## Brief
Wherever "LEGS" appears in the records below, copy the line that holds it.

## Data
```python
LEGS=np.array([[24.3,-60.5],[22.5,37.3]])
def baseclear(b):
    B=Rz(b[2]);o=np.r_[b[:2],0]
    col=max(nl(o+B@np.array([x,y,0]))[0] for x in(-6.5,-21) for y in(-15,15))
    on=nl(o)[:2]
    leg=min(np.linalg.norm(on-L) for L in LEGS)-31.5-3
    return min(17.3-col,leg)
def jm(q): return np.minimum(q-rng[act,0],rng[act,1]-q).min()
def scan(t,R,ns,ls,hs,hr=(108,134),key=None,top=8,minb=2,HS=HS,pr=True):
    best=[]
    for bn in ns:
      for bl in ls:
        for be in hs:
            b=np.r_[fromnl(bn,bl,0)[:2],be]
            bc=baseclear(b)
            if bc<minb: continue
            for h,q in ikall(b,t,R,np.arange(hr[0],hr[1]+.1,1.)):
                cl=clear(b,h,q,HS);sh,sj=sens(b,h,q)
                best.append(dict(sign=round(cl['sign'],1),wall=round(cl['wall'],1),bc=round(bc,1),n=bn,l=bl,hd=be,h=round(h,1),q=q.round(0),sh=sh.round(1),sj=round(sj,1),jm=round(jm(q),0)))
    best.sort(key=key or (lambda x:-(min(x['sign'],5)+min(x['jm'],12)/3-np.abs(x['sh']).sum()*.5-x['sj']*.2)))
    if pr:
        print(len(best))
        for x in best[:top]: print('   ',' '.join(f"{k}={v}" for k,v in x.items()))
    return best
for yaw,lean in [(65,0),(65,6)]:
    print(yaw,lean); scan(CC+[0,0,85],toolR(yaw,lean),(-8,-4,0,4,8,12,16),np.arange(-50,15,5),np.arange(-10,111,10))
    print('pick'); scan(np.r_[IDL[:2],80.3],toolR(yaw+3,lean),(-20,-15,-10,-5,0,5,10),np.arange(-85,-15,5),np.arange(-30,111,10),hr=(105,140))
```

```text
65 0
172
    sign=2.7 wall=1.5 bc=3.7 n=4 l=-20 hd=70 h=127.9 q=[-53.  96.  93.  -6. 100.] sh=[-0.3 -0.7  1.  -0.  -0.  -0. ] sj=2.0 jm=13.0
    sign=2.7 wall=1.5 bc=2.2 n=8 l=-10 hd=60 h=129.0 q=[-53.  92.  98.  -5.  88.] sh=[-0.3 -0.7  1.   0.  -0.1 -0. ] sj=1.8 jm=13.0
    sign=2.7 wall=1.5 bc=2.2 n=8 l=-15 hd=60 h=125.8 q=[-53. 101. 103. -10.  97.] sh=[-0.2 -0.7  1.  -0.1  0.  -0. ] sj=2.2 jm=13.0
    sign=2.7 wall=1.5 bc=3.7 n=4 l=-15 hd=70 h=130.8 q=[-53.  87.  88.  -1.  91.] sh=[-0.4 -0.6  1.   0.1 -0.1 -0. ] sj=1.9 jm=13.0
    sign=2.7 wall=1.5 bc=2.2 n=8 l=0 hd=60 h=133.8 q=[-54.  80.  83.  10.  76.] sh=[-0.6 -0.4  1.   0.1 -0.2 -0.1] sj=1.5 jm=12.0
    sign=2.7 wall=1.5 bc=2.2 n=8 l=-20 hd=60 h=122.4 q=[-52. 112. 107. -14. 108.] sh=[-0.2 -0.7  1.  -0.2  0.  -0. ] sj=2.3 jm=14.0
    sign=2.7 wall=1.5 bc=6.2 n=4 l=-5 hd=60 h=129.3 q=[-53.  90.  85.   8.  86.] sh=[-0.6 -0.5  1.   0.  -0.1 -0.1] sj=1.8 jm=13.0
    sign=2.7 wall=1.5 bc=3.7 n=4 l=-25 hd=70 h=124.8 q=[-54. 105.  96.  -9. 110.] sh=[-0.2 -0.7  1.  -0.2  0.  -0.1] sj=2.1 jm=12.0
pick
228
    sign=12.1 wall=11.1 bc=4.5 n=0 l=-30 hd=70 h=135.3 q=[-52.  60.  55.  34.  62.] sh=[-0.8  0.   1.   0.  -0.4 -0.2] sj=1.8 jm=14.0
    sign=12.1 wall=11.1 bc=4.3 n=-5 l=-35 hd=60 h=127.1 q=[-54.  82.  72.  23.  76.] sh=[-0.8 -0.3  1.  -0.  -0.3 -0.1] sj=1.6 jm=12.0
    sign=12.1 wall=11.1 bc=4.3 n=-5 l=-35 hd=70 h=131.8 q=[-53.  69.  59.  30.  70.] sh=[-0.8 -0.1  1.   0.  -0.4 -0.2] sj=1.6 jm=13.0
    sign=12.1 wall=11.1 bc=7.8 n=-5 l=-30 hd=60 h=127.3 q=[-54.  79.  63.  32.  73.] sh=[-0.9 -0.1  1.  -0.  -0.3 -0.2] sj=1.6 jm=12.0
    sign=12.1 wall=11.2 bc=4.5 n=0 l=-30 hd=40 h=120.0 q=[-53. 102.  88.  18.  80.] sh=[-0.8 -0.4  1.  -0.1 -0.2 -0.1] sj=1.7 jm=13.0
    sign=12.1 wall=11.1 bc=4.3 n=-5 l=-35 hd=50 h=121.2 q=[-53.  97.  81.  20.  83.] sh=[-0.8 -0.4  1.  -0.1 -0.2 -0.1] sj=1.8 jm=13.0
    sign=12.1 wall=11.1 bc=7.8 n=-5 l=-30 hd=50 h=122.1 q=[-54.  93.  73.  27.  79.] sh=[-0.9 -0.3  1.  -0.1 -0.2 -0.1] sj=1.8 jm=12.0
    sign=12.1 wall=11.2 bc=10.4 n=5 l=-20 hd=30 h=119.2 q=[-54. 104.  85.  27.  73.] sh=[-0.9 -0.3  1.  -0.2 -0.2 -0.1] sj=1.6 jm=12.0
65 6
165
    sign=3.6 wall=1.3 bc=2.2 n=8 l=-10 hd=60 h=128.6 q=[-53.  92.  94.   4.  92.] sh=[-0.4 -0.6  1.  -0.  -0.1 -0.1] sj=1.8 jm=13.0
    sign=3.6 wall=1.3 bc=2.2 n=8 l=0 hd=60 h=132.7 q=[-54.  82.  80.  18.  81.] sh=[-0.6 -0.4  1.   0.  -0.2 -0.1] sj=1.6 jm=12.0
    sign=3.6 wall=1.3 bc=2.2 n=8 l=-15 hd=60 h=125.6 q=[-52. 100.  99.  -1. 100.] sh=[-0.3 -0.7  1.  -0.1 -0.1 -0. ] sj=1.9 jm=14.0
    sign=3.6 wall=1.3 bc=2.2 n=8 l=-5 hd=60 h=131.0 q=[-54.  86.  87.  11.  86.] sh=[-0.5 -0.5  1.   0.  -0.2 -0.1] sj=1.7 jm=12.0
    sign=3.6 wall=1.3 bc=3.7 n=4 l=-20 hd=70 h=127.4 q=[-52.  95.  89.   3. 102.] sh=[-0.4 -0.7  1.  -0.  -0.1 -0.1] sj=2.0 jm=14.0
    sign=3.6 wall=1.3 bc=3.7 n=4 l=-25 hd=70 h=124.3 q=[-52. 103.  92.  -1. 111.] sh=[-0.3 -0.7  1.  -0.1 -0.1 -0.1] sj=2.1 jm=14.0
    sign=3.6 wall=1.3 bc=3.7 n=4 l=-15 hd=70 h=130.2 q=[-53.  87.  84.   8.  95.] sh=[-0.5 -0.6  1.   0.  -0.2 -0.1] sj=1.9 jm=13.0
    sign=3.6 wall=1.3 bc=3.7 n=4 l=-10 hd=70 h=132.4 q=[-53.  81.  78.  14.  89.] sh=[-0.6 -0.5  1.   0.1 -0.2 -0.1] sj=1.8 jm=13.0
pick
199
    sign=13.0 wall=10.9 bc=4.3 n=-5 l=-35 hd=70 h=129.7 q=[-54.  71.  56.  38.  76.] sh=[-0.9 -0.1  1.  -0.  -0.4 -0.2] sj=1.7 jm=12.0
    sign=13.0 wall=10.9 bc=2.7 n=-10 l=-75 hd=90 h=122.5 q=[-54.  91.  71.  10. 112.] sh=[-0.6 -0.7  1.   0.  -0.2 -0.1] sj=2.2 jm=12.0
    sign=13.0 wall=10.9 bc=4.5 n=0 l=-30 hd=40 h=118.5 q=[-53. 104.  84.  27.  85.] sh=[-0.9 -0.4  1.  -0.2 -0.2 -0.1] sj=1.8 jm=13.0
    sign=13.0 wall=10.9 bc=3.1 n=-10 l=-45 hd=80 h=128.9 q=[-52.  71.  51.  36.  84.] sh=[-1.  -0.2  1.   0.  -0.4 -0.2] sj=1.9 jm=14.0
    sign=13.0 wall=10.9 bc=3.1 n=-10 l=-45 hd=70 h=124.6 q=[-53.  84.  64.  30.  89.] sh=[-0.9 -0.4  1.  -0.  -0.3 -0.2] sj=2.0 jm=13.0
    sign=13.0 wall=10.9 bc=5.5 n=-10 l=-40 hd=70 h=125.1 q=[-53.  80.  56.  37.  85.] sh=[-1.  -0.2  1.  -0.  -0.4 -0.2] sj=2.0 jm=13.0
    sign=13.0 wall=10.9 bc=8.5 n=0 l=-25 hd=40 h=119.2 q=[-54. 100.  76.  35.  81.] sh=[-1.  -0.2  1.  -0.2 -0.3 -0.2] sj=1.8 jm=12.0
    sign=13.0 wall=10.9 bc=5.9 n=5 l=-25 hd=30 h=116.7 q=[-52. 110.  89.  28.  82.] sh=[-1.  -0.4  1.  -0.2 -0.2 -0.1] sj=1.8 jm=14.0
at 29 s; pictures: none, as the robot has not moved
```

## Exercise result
LEGS=np.array([[24.3,-60.5],[22.5,37.3]])
    leg=min(np.linalg.norm(on-L) for L in LEGS)-31.5-3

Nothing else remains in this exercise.